Cruz-Reyes v. State

74 P.3d 219, 2003 Alas. App. LEXIS 146, 2003 WL 21715961
CourtCourt of Appeals of Alaska
DecidedJuly 25, 2003
DocketA-8207
StatusPublished
Cited by5 cases

This text of 74 P.3d 219 (Cruz-Reyes v. State) is published on Counsel Stack Legal Research, covering Court of Appeals of Alaska primary law. Counsel Stack provides free access to over 12 million legal documents including statutes, case law, regulations, and constitutions.

Bluebook
Cruz-Reyes v. State, 74 P.3d 219, 2003 Alas. App. LEXIS 146, 2003 WL 21715961 (Ala. Ct. App. 2003).

Opinion

OPINION

MANNHEIMER, Judge.

On April 11, 2001, Alaska State Troopers searched the Kodiak residence of Pedro Cruz-Reyes and found a "black box" connected to his television set-i.e., an electronic device capable of converting or unscrambling cable television signals, thus allowing Cruz-Reyes to view all of the premium cable services offered by General Communication, Inc. (GCI) in the Kodiak area. Cruz-Reyes was a GCI subscriber, but he paid only for the standard cable package, not any of the "premium" cable packages-packages which included various movie channels, pay-per-view events, and other higher-cost television entertainment.
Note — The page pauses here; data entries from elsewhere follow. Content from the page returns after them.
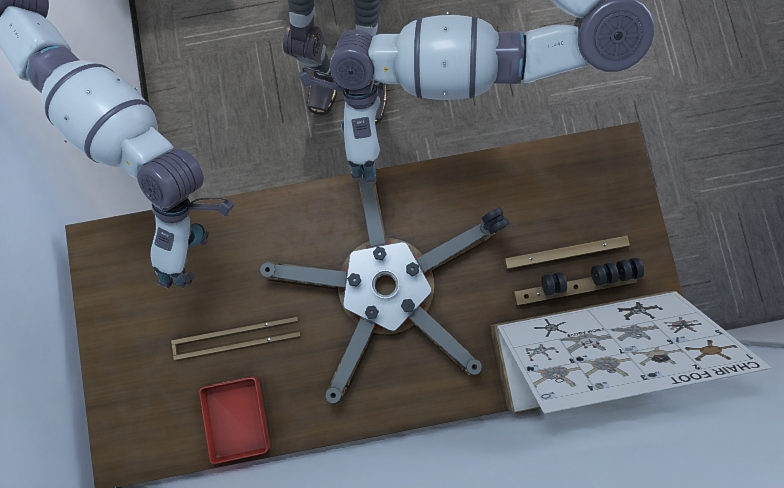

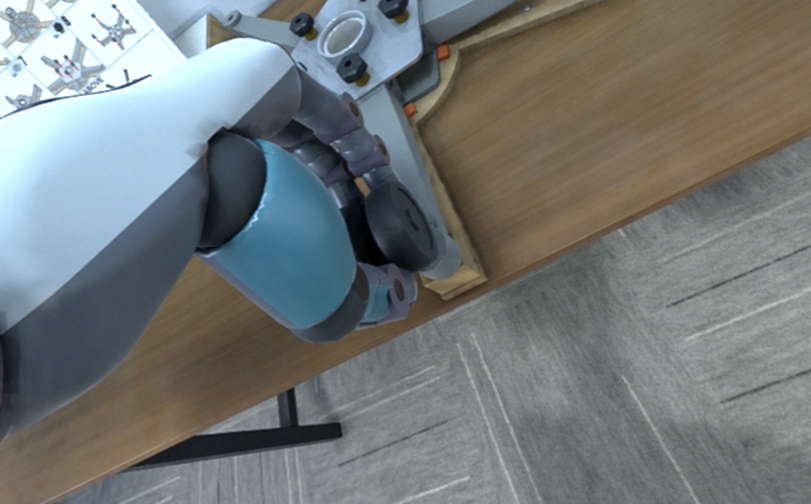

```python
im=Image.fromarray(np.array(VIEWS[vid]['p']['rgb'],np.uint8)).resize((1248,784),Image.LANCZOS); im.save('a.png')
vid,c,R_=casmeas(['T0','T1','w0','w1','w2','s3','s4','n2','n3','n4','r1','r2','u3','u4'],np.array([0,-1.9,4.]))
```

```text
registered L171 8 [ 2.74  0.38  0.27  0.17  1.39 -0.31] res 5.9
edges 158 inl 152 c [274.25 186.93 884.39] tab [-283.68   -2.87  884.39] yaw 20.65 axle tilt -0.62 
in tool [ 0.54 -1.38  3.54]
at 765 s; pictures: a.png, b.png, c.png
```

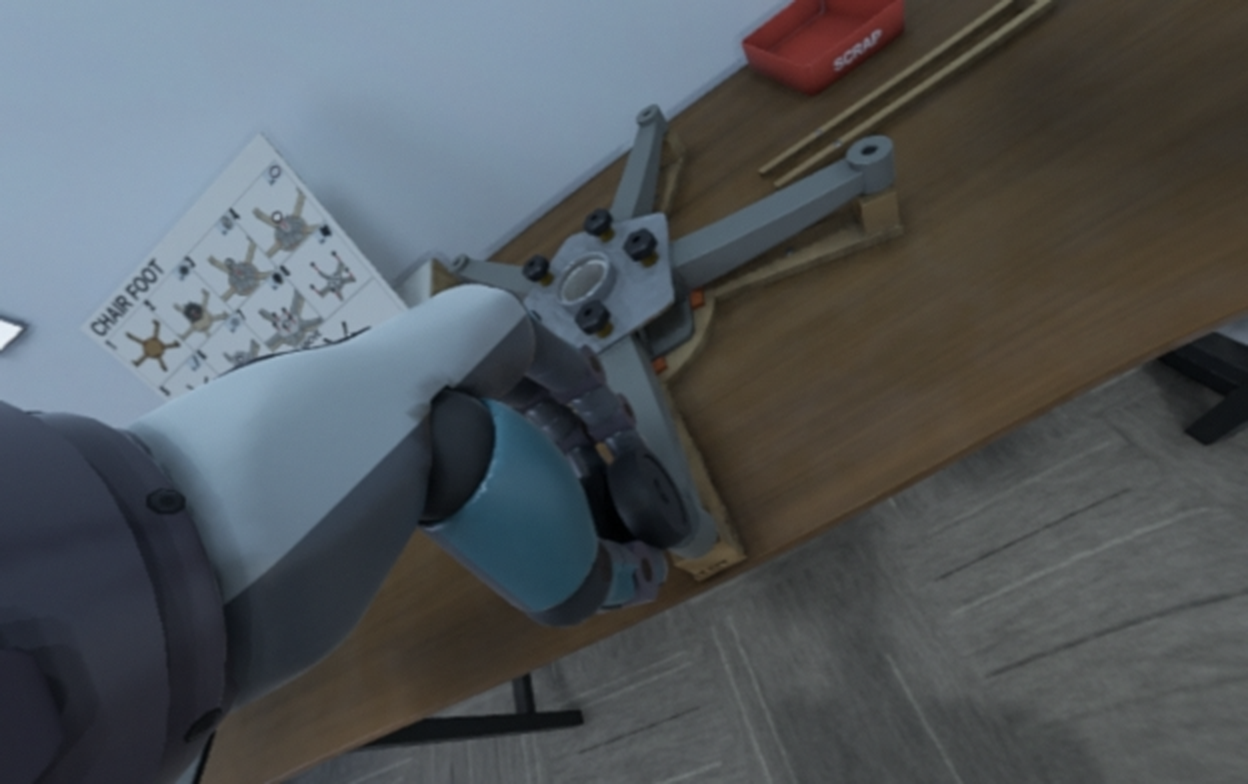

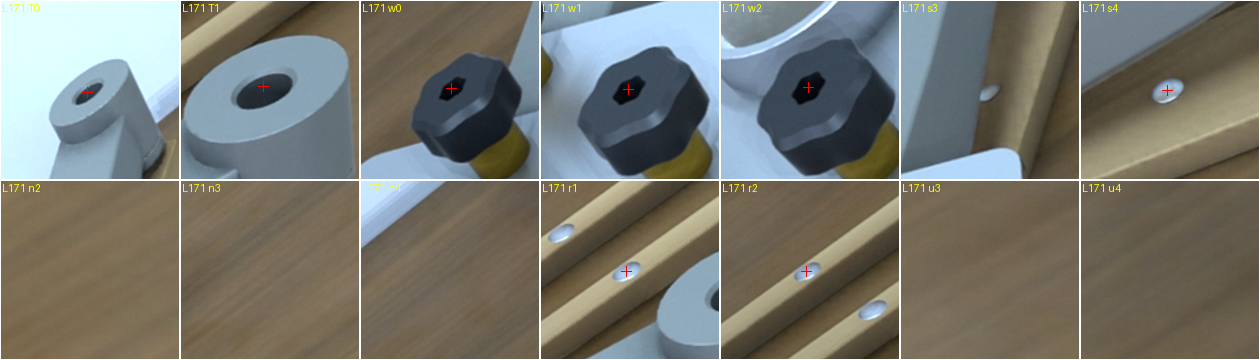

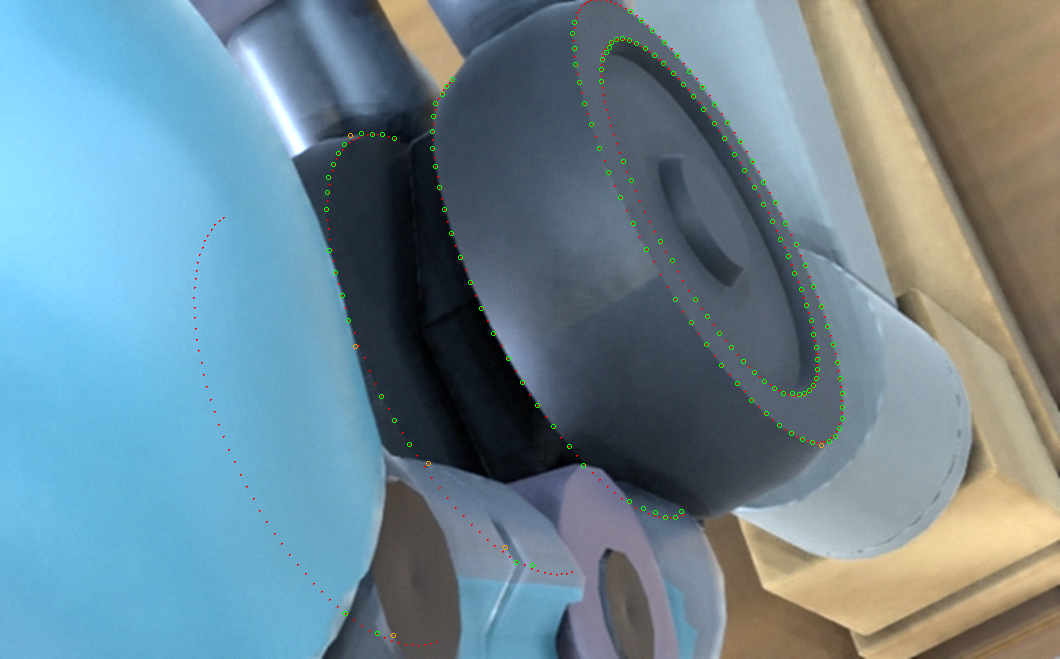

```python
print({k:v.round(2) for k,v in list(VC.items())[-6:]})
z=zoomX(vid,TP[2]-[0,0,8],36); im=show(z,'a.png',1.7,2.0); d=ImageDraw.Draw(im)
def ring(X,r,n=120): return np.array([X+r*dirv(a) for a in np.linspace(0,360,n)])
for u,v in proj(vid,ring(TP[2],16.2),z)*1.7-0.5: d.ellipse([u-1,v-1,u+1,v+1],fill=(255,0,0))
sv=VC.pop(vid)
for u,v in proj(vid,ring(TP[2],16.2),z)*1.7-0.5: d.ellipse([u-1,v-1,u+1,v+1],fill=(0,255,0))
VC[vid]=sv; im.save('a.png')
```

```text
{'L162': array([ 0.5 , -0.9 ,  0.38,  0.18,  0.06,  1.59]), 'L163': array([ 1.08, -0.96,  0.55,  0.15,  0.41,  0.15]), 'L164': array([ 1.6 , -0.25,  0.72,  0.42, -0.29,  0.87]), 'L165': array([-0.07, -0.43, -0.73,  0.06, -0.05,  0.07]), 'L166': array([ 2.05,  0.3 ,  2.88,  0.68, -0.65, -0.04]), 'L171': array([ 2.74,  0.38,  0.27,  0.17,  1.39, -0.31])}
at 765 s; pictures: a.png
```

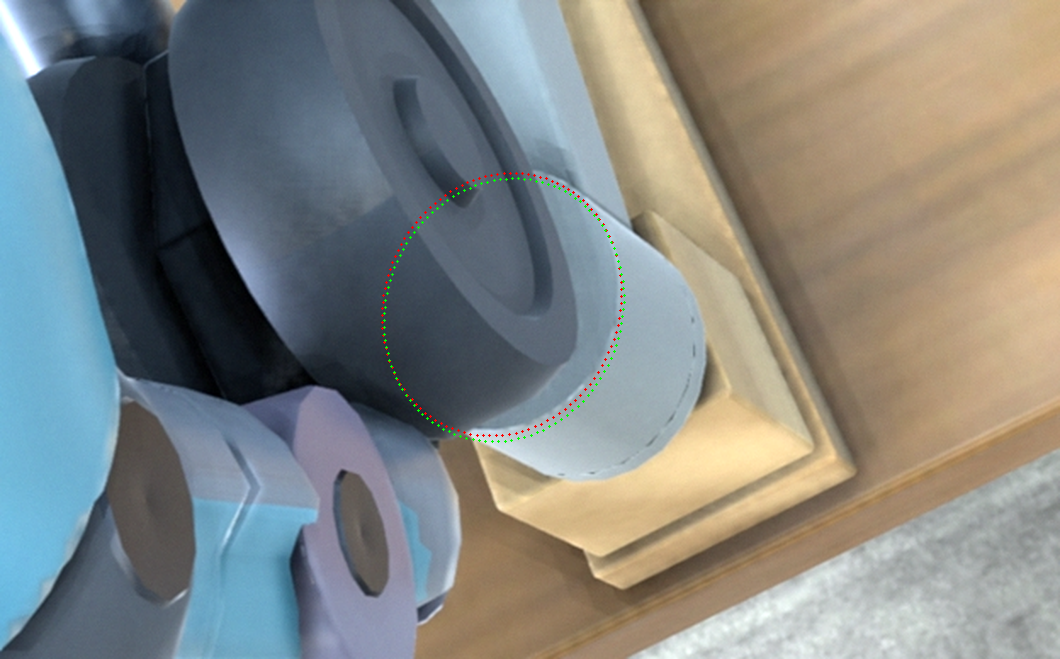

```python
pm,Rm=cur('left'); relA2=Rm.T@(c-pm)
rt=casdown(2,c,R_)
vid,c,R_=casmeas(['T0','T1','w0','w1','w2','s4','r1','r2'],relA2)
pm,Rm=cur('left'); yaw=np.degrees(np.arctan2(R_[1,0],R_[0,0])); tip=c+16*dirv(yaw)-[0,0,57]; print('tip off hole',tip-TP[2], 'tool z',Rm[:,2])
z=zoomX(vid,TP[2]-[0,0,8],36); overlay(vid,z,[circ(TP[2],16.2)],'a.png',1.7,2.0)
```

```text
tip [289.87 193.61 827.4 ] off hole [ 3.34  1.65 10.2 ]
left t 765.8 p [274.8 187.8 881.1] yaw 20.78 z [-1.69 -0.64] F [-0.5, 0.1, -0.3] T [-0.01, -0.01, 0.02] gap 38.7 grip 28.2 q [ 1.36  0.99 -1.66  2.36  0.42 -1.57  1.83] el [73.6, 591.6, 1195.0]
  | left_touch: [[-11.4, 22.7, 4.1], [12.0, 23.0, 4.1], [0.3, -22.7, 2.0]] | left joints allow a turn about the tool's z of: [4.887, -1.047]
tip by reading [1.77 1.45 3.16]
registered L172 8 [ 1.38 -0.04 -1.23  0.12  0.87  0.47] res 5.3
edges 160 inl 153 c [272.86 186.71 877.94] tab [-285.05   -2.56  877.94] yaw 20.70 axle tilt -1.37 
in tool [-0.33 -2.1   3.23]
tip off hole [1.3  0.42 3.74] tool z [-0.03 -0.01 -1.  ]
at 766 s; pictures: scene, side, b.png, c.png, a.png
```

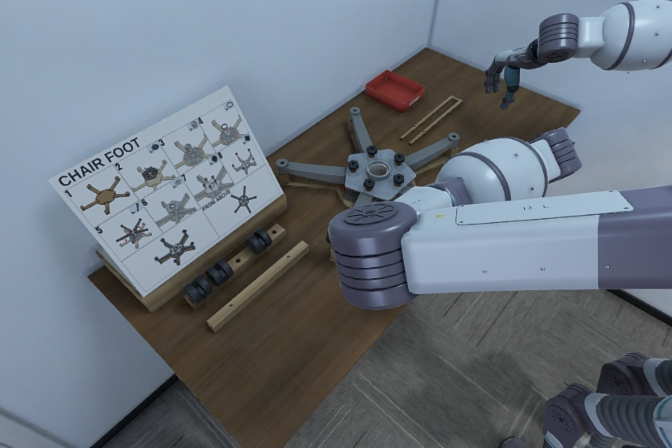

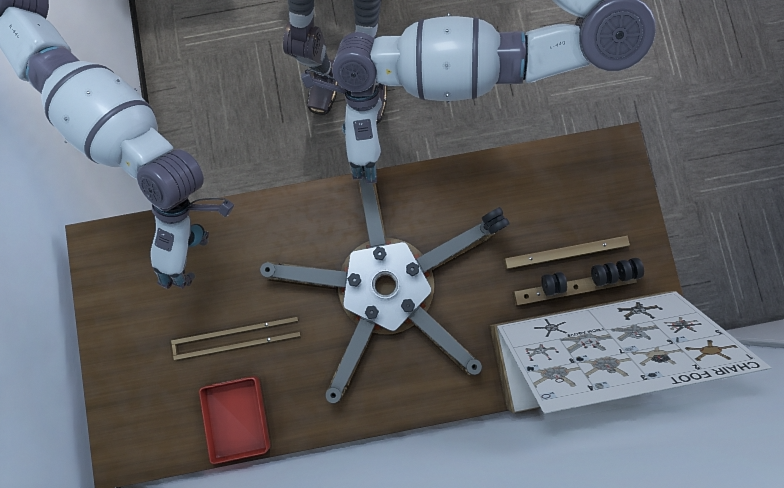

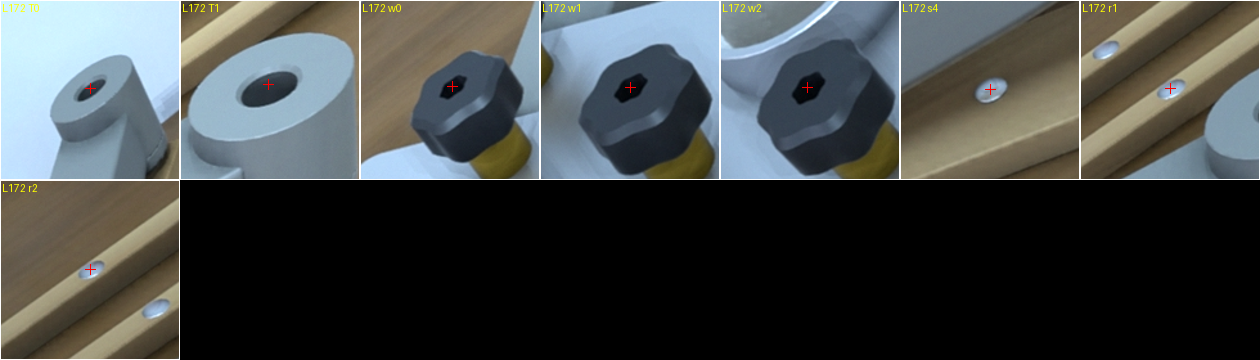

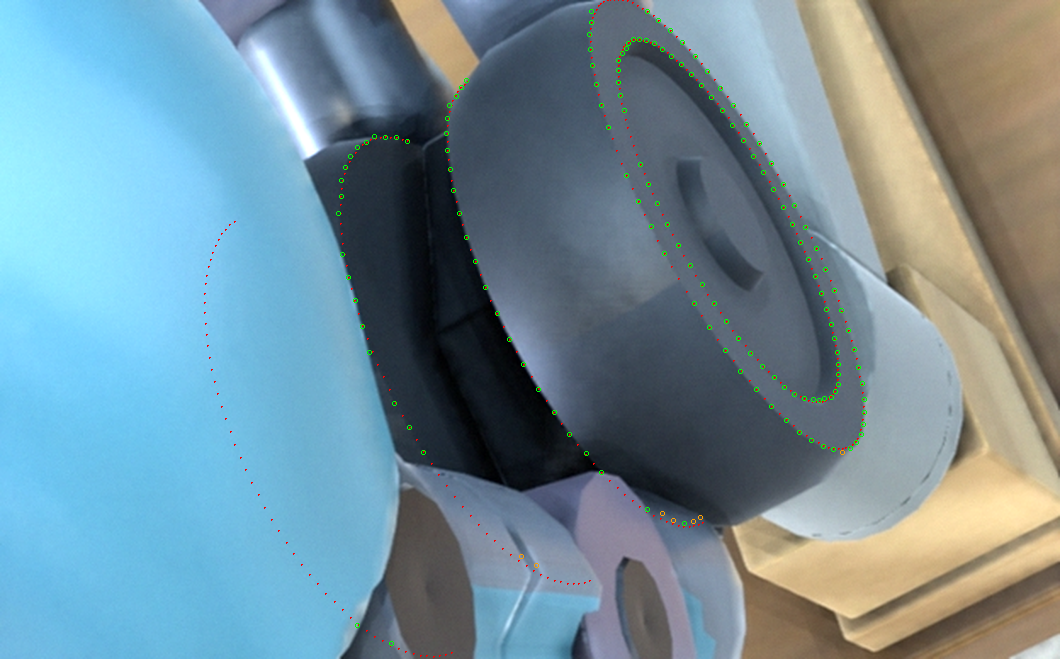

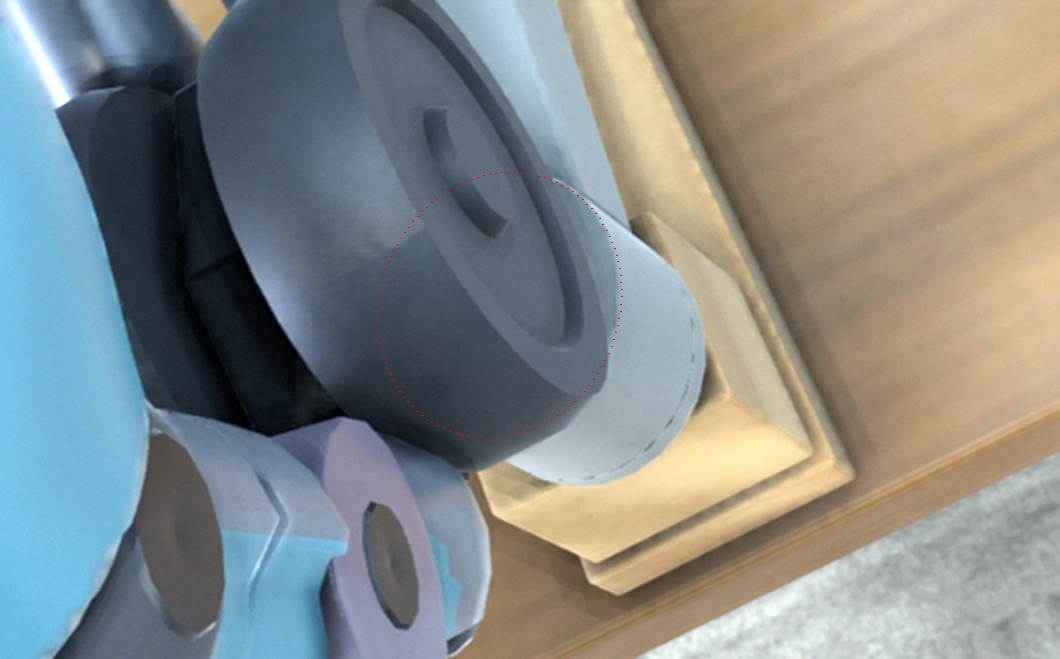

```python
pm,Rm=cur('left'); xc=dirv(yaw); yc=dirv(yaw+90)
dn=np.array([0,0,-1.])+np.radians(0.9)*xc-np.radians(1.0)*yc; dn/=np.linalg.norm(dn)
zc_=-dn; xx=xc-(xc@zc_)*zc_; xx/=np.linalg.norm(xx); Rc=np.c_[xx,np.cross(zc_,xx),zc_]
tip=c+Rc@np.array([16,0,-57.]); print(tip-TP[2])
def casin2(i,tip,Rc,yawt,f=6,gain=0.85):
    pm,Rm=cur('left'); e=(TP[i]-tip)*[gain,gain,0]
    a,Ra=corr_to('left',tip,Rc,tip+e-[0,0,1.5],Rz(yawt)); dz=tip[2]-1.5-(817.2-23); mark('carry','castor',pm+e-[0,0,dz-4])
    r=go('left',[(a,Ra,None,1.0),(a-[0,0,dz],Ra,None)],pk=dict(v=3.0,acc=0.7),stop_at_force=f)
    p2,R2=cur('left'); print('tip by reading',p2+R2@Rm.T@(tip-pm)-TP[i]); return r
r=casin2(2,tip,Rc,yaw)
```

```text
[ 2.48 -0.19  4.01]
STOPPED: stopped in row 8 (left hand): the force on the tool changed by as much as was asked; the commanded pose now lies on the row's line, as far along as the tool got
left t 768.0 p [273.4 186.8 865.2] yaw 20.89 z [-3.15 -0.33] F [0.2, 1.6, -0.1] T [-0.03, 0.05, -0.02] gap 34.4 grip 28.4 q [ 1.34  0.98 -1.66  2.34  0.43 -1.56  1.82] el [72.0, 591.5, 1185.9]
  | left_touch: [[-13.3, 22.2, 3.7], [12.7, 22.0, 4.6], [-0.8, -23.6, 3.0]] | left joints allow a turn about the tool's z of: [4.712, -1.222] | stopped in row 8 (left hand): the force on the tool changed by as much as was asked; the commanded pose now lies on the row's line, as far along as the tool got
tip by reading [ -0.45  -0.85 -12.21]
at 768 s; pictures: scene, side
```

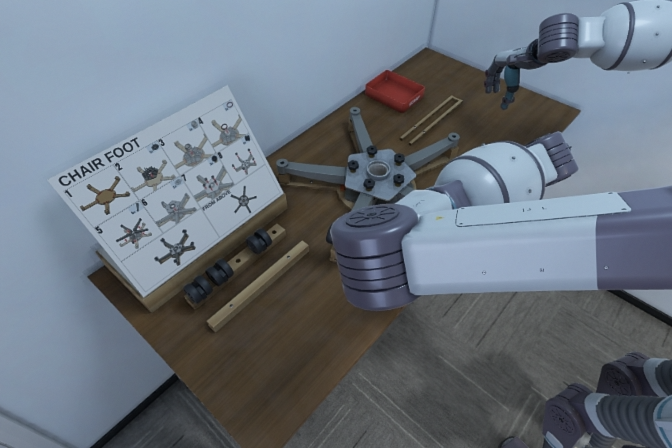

After the troopers found the black box, they interviewed Cruz-Reyes. Cruz-Reyes's native tongue is Spanish, so the trooper leading the investigation (Trooper Charles Cross) questioned Cruz-Reyes through a translator-Trooper Hervey Lopez Ibarra, whose native tongue is Spanish and who had served as a translator when he was in the military.

Through this interpreter, Cruz-Reyes told the troopers that he had purchased the black box from a co-worker whose name he did not provide, and that the device had been installed on his televigion for the past four months. Ultimately, Cruz-Reyes was charged with *221 third-degree theft of services (services having a value of at least $50 but less than $500). 1 Following a jury trial in the Kodiak district court, Cruz-Reyes was convicted of this offense.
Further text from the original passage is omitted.